Titas Sadhu

Personal information
- Full name: Titas Sadhu
- Born: 29 September 2004 (age 21) Chinsura, West Bengal, India
- Batting: Right-handed
- Bowling: Right-arm medium
- Role: Bowler

International information
- National side: India (2023–present);
- ODI debut (cap 148): 5 December 2024 v Australia
- Last ODI: 11 December 2024 v Australia
- T20I debut (cap 78): 24 September 2023 v Bangladesh
- Last T20I: 9 January 2024 v Australia

Domestic team information
- 2021–present: Bengal
- 2023–present: Delhi Capitals

Career statistics
| Competition | ODI | T20I | FC | LA |
| Matches | 8 | 12 | 4 | 16 |
| Runs scored | 9 | 3 | 42 | 96 |
| Batting average | 3.00 | 3.00 | 14.00 | 10.66 |
| 100s/50s | 0/0 | 0/0 | 0/0 | 0/0 |
| Top score | 4 | 2 | 23* | 26 |
| Balls bowled | 368 | 216 | 372 | 670 |
| Wickets | 6 | 13 | 7 | 15 |
| Bowling average | 50.66 | 19.00 | 26.42 | 36.93 |
| 5 wickets in innings | 0 | 0 | 0 | 0 |
| 10 wickets in match | 0 | 0 | 0 | 0 |
| Best bowling | 2/42 | 4/17 | 4/30 | 3/32 |
| Catches/stumpings | 1/– | 3/– | 2/– | 3/– |

Medal record
Women's Cricket
Representing India
Asian Games
| Gold medal – first place | 2022 Hangzhou | Team |
ICC Under-19 Women’s T20 World Cup
| Winner | 2023 South Africa |  |
- Source: ESPNcricinfo, 20 February 2024

= Titas Sadhu =

Indian cricketer (born 2004)

Titas Sadhu (born 29 September 2004) is an Indian cricketer who plays for the Indian women's national cricket team and Bengal in domestic cricket. She was a part of the 2023 U19 Women's T20 World Cup winning Indian team and was named Player of the Match in the final.
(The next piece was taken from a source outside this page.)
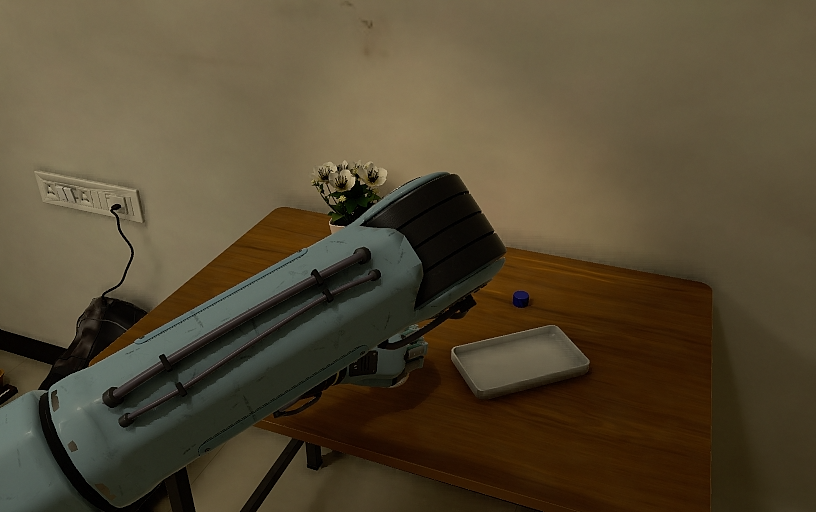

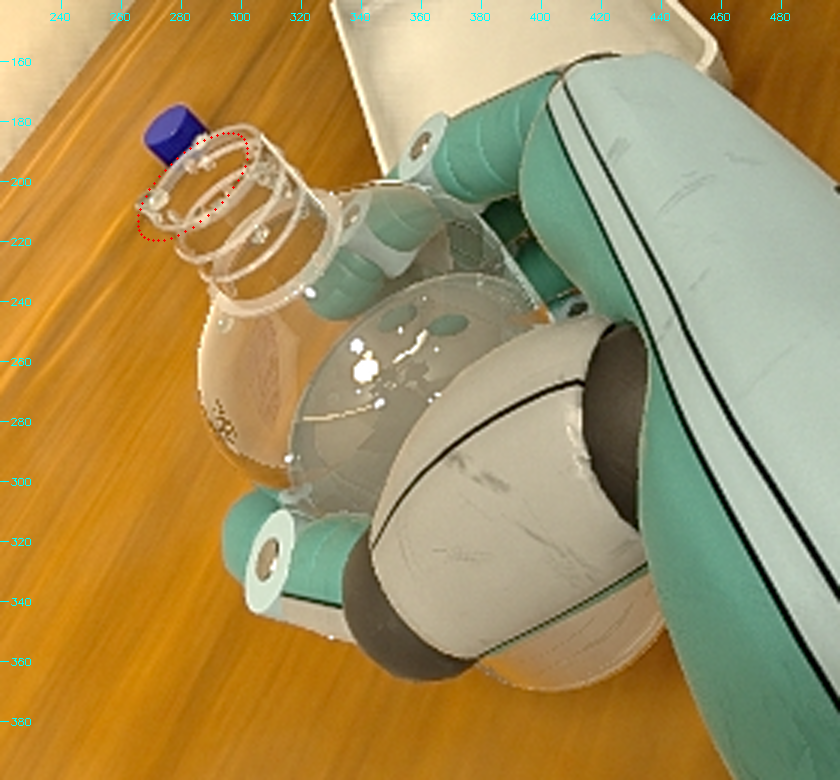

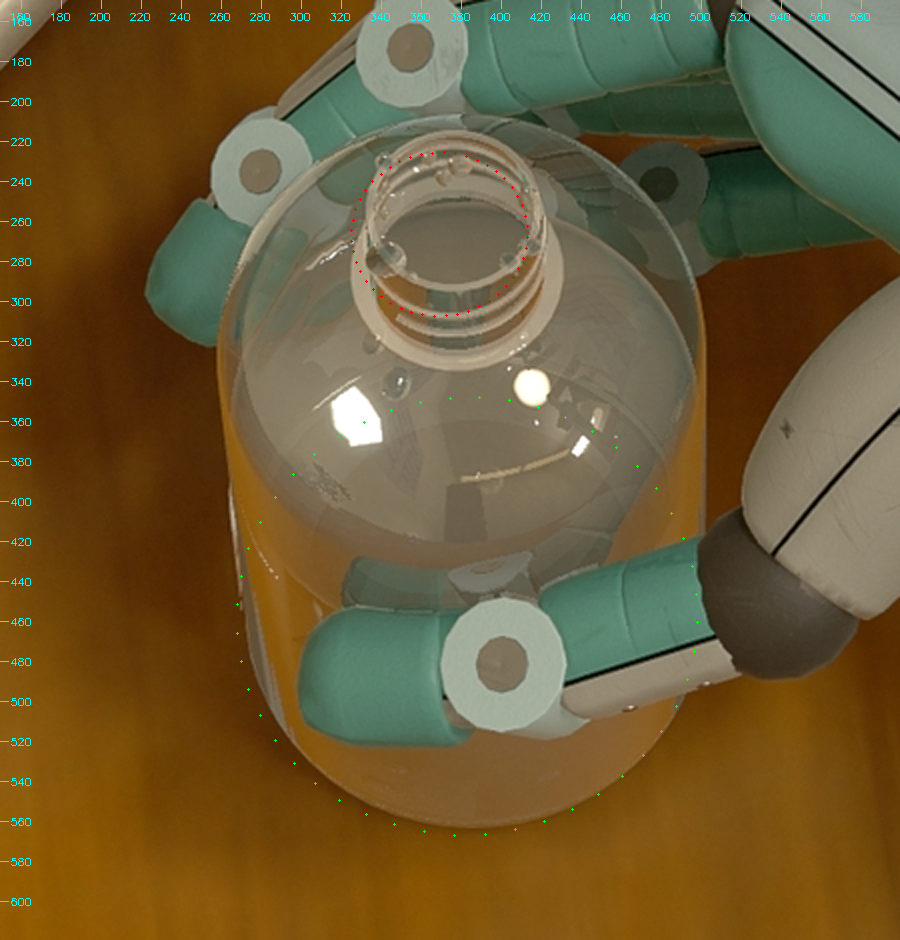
Sadhu made her WT20I debut on 24 September 2023 against Bangladesh at the 2022 Asian Games. In the same tournament, she played a key role as a bowler against Sri Lanka in the final, which was won by India. She was then supported by GoSports Foundation under Equal Hue Cricket Excellence Programme, which helped her get to the next level through various interventions (including a pitch made for her near her house so she has access to quality training without any hassle).

== Early life ==
Sadhu was born on 29 September 2004 in Chinsurah, West Bengal. At the age of 16, Sadhu was selected to play for the senior Bengal team. She used to study at Techno India Group Public School, Chuchura, Hooghly.

== Career ==
Sadhu was awarded the player of the match in the final of inaugural U19 Women's World Cup. In the 2023 Women's Premier League, Sadhu was part of the Delhi Capitals squad, but did not play a match.

In August 2023, she was selected in the India squad for the 2022 Asian Games. On 24 September 2023, she made her international debut for India against Bangladesh.

In December 2023, Sadhu was selected in India's ODI for series against Australia.